Ever since services such as Netflix, Hulu and Amazon Prime Video started making original content, almost every streaming corporation has followed suit. At the 2019 Emmy Awards, the services HBO, Netflix and Amazon Prime walked away with the most wins, (37, 27 and 15, respectively) as Deadline reports, far ahead of anything on network television. 

The reason so much online content is out there is simple: audiences consume it at insane rates. When shows realized that original content was going to bring in money, they increased licensing prices so it would be harder for Netflix to buy them out. But the company was smarter than that. Enter: the original series. 

Off the bat, original content on streaming services comes across as a cash grab. Netflix plans to spend $13 billion on original content this year because they knew their series would bring in money.  Plus, last year the company released 371 original movies and TV shows, according to Medium. Even if original content is just a ploy for revenue, these shows and movies can mean things to people and create favorites to stay in the audience’s heads long after the credits roll. We wouldn’t have Stranger Things or Fleabag and other critically acclaimed shows if it weren’t for Netflix and Amazon. 

Even more so, streaming services can find new homes for shows that network TV and even other streaming services will not air that mean something to audiences. Take One Day At A Time,–the show focused on the day-to-day lives of a Latinx family, and also shone a light on LGBTQ+, immigrant and veteran’s issues. The show ran for three seasons on Netflix but was cancelled and picked up by another streaming service, Pop Now, for a fourth. Representation matters. When people see themselves on screen, self confidence rises, connections are created and people find something they love. Streaming can help this become a reality. 

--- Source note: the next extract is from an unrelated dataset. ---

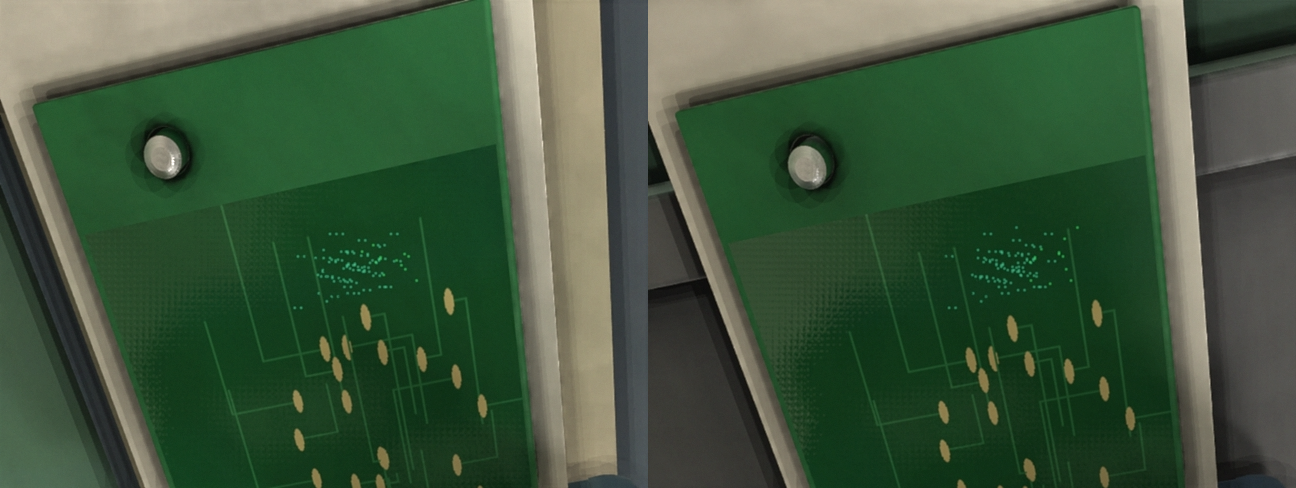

So what’s the catch? As it would seem, the best shows on TV are the ones you have to pay for. To watch everything nominated for prestigious awards just on mainstream services Netflix, Hulu, and Amazon Prime, it would cost nearly $300 ($107.99 per year for Netflix and Amazon each, and $71.88 per year for Hulu). Media should not be gatekept like this, especially when it houses wonderful programs from voices that are usually not heard in the visual arts. Luckily, streaming services Hulu and Showtime have teamed up with Spotify to offer a student discount for anyone enrolled in school. Now students can get all three services for only $4.99 a month. Streaming services are far from perfect, but I can only hope that there will be more initiatives like this that make media more accessible for audiences to enjoy TV.